Analysis of Th9 cells in the inflamed TNBS colon has been prepared with double staining for CD4 and PU.1. Staining of CD4+ cells was done using a rat monoclonal antibody to CD4 at a concentration of 1:200 and incubation for 10 hours at 4°C (BD Biosciences). Afterwards, slides were incubated with a biotinylated anti-rat secondary antibody (BioLegend), treated with streptavidin-horseradish peroxidase, and stained with TSA Cy2 system.23 For intracellular staining of the transcription factor PU.1 an anti-rabbit antibody (Thermo Scientific) was chosen, followed by a biotinylated goat-anti-rabbit antibody with subsequent staining in combination with streptavidin-Alexa555 (Invitrogen) signal amplification.
Western Blot analysis of TNBS inflamed epithelial cells
Intestinal epithelial cells were isolated from TNBS inflamed animals as previously described.24 Cells were counted and protein was extracted using the mammalian protein extraction reagent (Thermo Scientific) containing protease and phosphatase inhibitor tablets (Complete Mini Protease Inhibitor Tablets, Roche). Proteins were separated according to their molecular weight by SDS polyacrylamide gel electrophoresis and subsequently transferred to a nitrocellulose membran (BioRad). Membranes were blocked for one hour with TBS-T and 5% skimmed milk powder (Roth). Detection of Claudin1, Claudin2 and occludin was acquired by using a specific antibody (Invitrogen) in combination with an anti-rabbit HRP antibody (Cell Signaling). Incubating membranes with HRP-linked anti-actin antibody (Santa Cruz Biotechnology) for 1 hour at room temperature served as an internal control. For detection of protein bands, the Pierce Western blotting substrate ECL Plus (Thermo Scientific) was used according to the manufacturer´s recommendations.

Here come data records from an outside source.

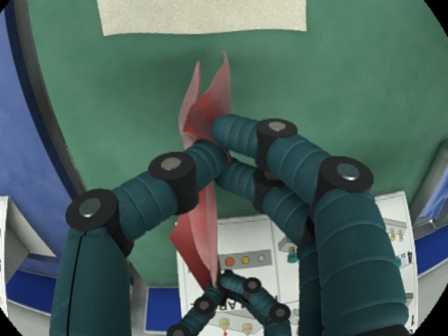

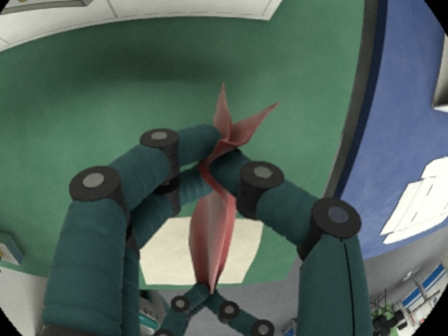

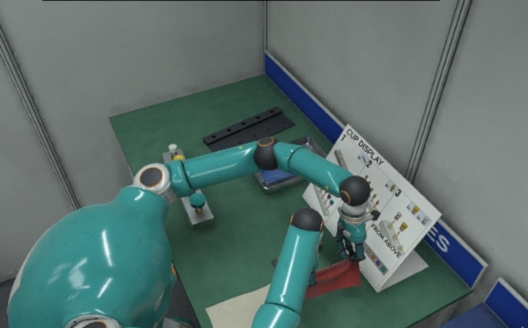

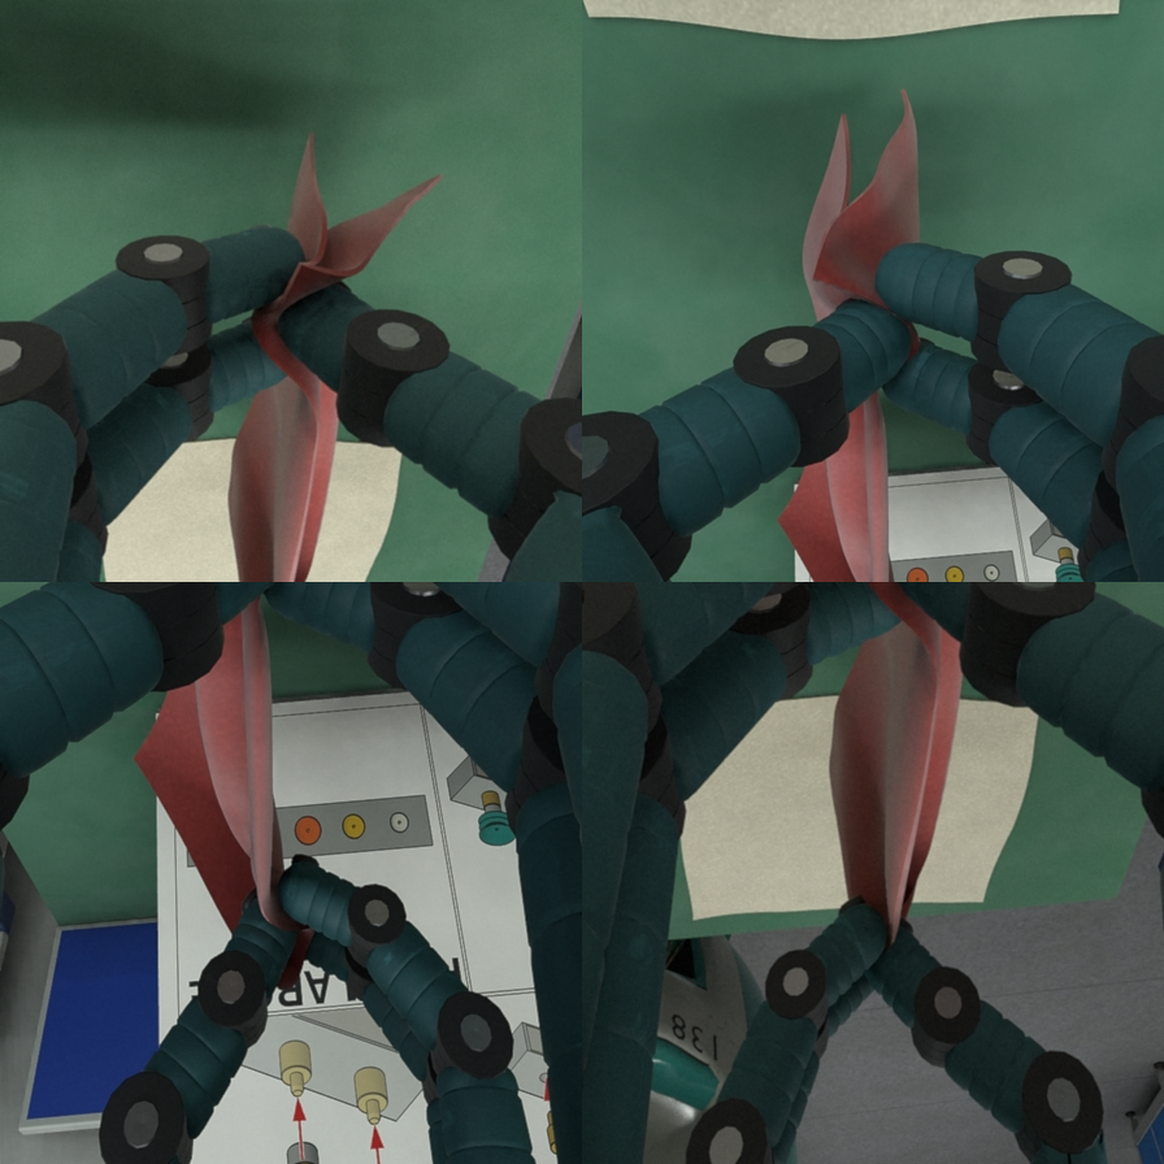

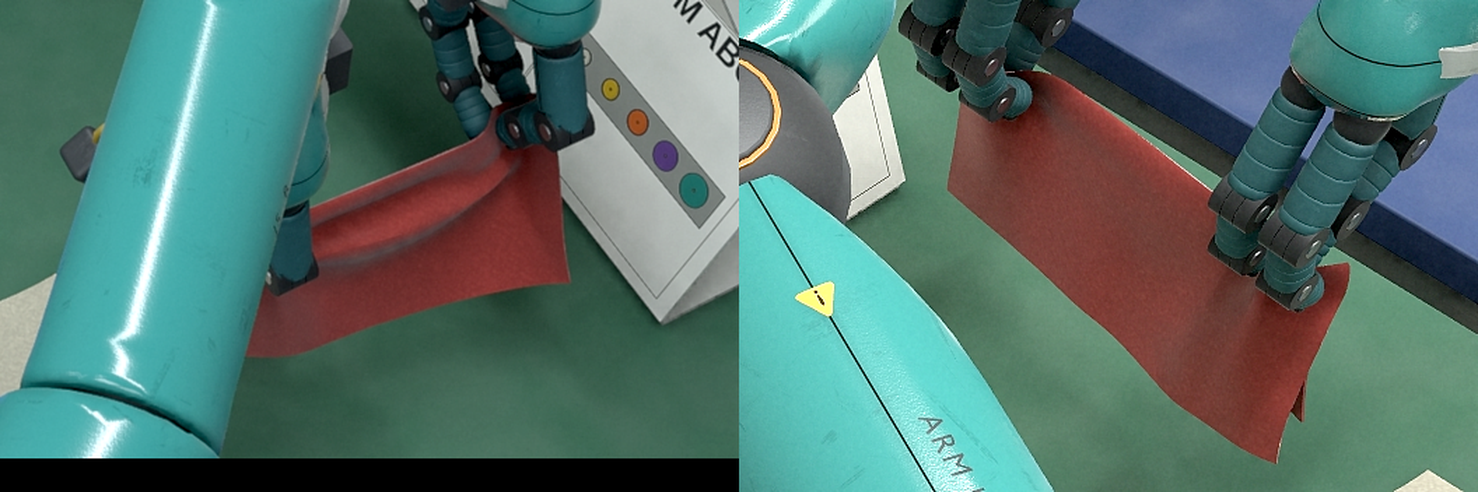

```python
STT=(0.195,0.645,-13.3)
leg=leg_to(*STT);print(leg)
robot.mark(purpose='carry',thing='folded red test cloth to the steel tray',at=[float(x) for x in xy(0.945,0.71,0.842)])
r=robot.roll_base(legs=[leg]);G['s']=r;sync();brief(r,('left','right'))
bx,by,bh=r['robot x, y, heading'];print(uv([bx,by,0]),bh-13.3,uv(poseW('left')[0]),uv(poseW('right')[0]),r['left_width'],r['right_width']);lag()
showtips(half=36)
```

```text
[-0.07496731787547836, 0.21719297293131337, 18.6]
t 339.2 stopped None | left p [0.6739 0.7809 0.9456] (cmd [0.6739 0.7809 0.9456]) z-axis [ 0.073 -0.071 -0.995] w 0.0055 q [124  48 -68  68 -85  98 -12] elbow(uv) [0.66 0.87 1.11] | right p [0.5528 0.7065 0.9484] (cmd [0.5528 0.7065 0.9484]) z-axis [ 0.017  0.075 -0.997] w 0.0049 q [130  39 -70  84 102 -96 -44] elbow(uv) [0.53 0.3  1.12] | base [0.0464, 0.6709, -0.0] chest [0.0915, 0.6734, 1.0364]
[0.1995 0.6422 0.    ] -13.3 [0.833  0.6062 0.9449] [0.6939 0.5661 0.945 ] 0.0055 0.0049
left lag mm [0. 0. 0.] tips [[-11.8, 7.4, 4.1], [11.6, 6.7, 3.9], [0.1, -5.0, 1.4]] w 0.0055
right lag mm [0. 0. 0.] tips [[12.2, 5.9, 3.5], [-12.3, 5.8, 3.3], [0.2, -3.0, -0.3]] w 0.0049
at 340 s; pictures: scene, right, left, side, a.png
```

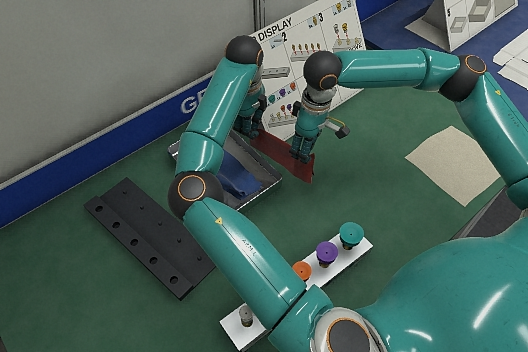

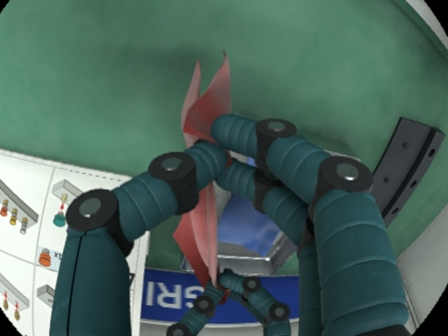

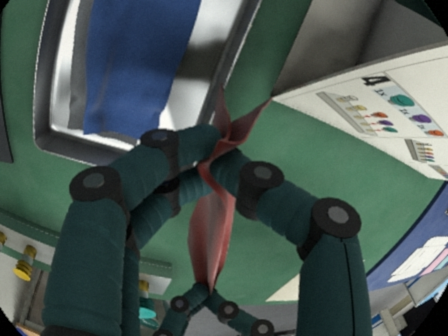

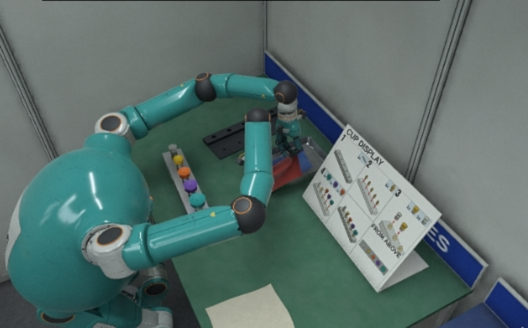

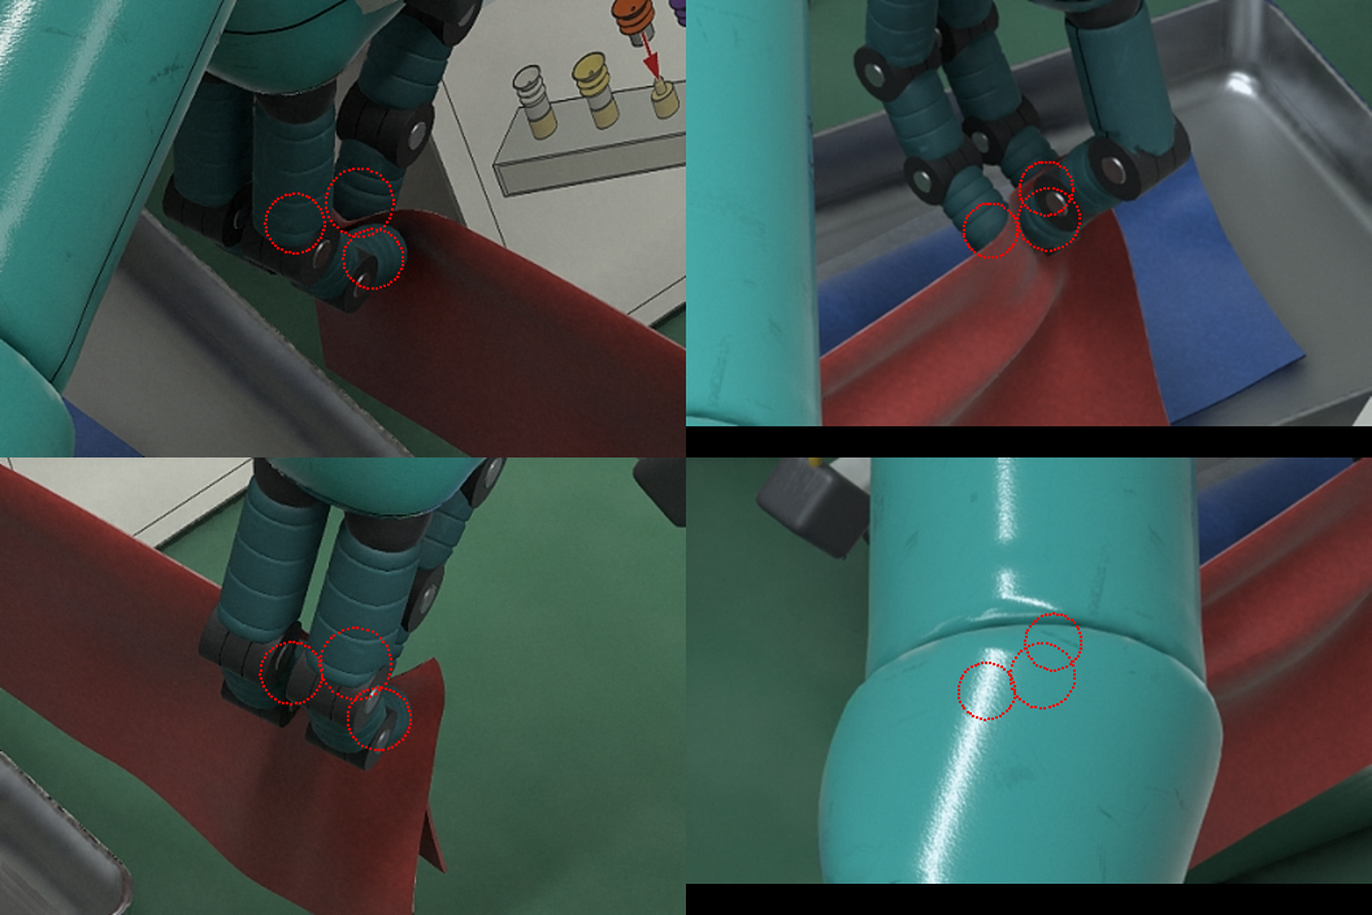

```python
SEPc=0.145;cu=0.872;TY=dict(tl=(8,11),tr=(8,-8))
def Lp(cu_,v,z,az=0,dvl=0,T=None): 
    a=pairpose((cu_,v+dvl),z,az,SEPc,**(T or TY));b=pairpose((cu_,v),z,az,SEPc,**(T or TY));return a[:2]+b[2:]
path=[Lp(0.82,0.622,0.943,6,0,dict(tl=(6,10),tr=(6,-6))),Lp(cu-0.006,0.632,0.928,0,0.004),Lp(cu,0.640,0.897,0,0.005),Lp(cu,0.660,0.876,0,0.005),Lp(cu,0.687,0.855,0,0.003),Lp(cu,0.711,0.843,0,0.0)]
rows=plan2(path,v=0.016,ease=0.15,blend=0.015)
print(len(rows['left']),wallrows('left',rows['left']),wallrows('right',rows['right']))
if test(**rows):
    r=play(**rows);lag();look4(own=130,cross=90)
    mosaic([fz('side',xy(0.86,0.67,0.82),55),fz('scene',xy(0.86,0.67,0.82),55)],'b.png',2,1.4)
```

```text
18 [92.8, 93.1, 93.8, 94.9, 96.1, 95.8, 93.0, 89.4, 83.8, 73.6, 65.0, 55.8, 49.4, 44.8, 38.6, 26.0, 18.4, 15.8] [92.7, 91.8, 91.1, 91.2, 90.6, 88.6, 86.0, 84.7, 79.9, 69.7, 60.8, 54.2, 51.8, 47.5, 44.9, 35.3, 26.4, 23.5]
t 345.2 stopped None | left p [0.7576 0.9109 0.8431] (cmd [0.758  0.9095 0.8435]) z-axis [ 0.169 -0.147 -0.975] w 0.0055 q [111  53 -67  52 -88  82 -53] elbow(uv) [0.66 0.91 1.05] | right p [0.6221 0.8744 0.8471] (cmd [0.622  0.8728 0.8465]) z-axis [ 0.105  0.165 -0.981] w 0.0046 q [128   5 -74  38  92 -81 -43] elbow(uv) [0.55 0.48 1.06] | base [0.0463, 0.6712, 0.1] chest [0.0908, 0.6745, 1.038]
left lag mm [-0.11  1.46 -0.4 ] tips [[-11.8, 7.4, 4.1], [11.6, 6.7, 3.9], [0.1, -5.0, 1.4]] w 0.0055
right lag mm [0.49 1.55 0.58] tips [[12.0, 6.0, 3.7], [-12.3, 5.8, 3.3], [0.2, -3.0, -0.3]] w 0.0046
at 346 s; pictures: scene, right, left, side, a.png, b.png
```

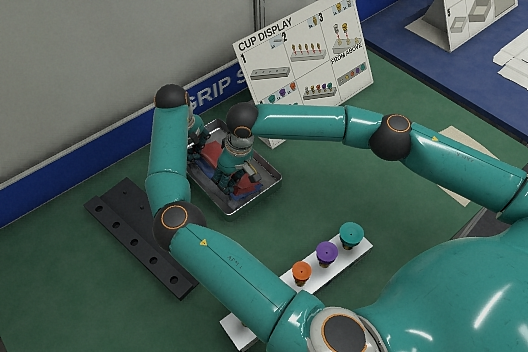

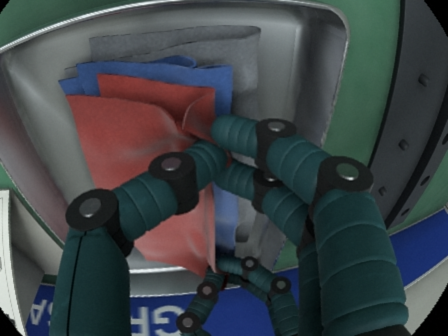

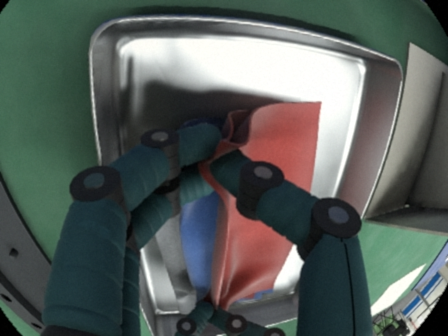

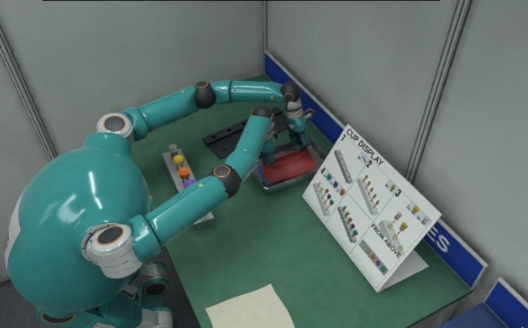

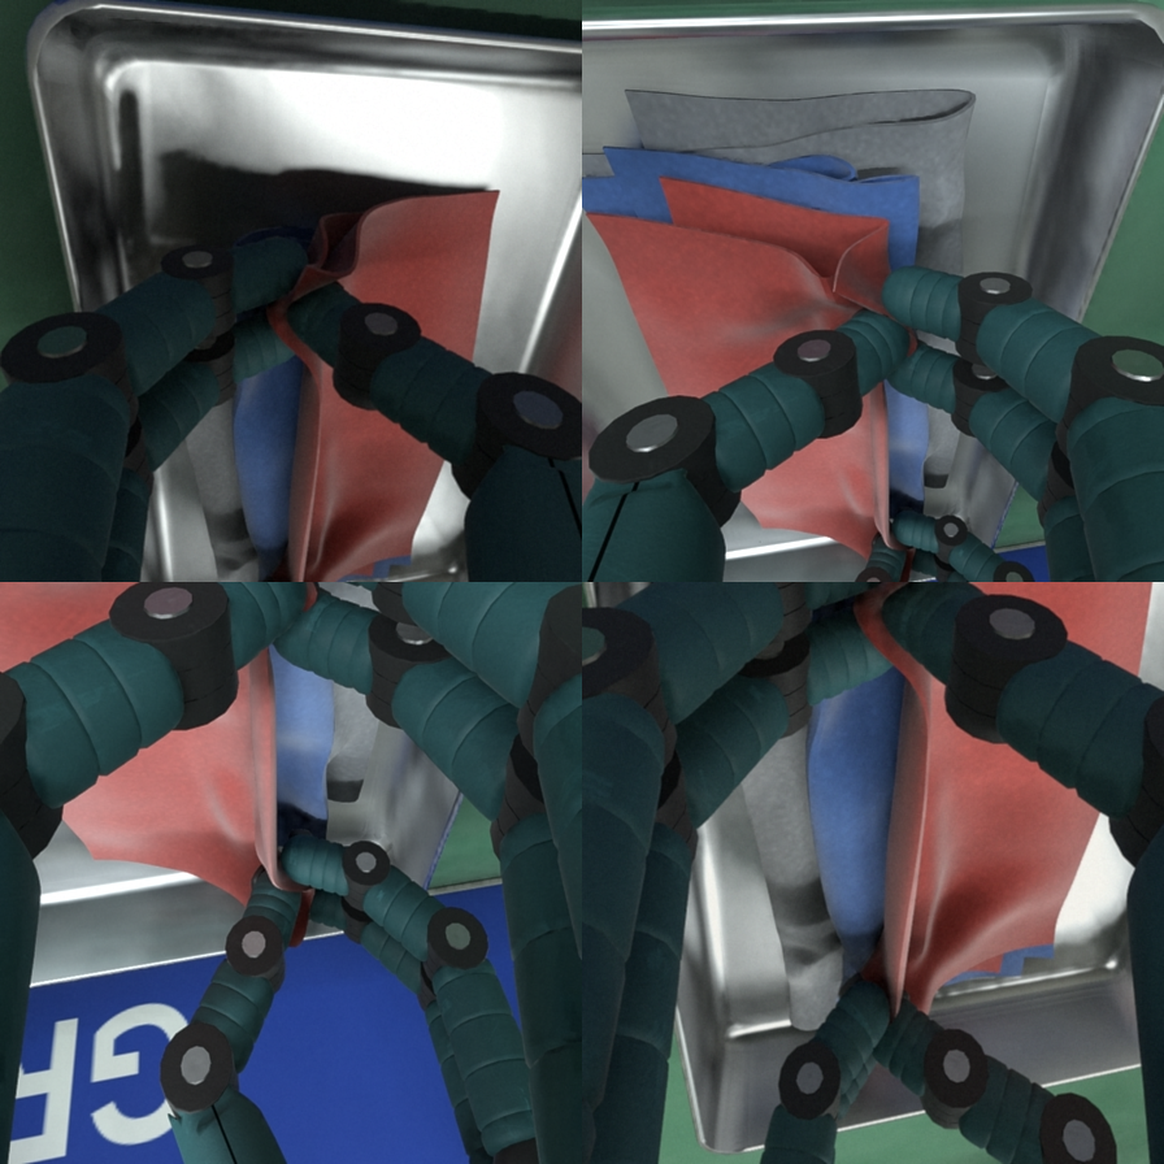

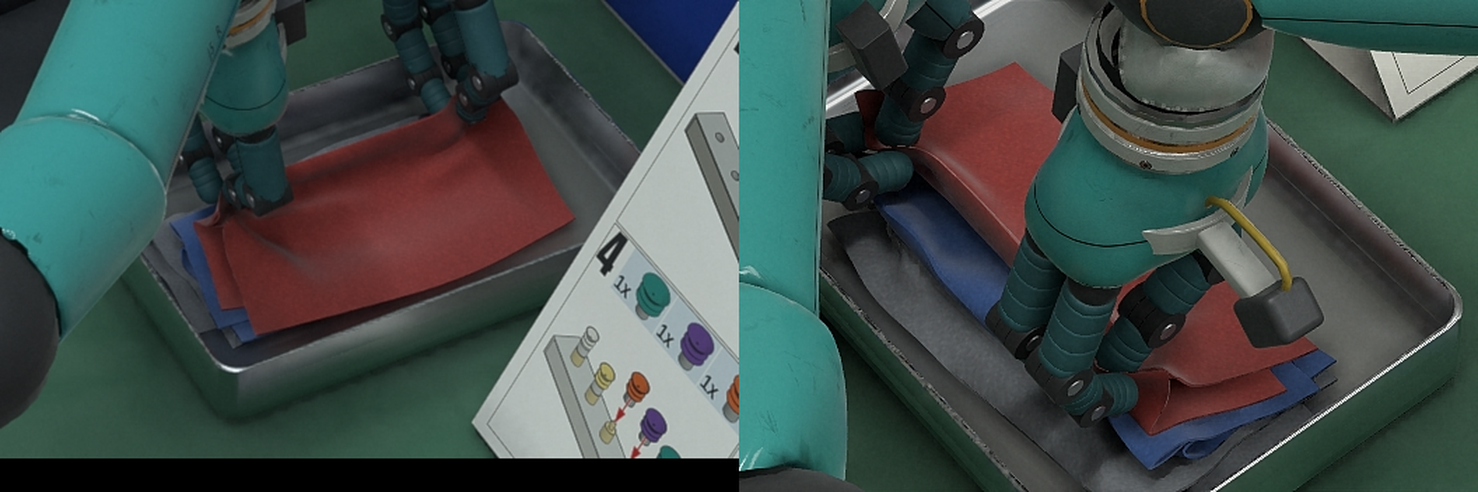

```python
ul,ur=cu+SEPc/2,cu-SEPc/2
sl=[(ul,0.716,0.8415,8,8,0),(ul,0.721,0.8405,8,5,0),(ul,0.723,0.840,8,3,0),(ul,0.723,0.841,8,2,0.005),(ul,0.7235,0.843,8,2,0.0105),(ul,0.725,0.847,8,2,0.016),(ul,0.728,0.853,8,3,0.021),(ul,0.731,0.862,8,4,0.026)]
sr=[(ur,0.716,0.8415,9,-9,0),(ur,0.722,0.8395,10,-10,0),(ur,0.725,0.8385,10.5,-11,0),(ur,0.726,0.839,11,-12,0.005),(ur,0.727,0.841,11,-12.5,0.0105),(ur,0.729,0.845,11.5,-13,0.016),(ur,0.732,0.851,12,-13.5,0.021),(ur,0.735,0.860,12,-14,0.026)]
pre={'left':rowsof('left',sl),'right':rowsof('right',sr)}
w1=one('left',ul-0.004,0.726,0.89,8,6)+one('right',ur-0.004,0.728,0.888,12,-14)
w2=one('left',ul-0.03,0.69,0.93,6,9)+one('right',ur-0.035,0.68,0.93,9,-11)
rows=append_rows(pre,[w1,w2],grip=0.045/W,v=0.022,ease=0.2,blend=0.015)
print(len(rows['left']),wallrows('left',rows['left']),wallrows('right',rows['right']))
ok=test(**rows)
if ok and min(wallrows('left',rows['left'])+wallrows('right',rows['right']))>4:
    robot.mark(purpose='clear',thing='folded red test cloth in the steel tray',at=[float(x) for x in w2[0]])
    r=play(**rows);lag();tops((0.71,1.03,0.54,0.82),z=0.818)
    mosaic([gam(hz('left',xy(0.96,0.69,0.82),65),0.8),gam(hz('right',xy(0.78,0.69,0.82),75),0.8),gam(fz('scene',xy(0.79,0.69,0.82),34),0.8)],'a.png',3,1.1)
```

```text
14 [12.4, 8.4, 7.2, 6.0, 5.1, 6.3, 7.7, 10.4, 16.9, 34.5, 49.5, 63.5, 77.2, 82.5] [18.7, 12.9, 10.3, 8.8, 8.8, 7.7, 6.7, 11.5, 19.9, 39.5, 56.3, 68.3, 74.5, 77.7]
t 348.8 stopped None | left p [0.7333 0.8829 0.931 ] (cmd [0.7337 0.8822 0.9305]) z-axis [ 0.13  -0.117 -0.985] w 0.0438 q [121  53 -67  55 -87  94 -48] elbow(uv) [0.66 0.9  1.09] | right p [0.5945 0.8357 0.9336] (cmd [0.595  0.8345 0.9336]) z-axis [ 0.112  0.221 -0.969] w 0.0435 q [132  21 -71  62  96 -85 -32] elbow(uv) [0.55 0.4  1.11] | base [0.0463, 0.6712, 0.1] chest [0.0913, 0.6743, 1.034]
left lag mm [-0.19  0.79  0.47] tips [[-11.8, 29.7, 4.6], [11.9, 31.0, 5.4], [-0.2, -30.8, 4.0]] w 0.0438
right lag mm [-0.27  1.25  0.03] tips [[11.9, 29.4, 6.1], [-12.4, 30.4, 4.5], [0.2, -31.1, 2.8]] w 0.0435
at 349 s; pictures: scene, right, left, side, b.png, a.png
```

mRNA isolation and RT PCR analysis
Total RNA was isolated from inflamed colonic tissue of TNBS-treated mice and control mice with the RNA micro-kit (Machery-Nagel). cDNA was subsequently generated with Affinity Script RT Multi-Temp RT (Agilent). Quantitative real-time PCR was performed with SensiFAST SYBR (Bioline) in combination with specific primers for CLDN1, CLDN2, CLDN4, CLDN7, F11R and Occludin (Qiagen) by use of iQ iCycler instrument (BioRad) with 18sRNA as reference gene for cDNA, the relative expression level of cytokine mRNA was calculated with the following formula: relative cytokine mRNA expression = 2^(Ct mRNA of interest − Ct mRNA 18S RNA).
Statistics
Statistical differences were determined by using the Student´s t-test. P values <0.05 were considered as statistically significant and identified with asterisks [*<0.05]. Results are expressed as mean values. The error bars in histogram figures represent SEM.
Acknowledgments
The authors thank Ludmilla Sologub for excellent technical assistance.
Funding Statement
The research of B.W. and M.F.N. was supported by the Clinical Research Group KFO 257 CEDER of the DFG and UK Medical Research Council, the Wellcome Trust (100963) to A.N.J.M.
Disclosure of Potential Conflicts of Interest
There were no potential conflicts of interest.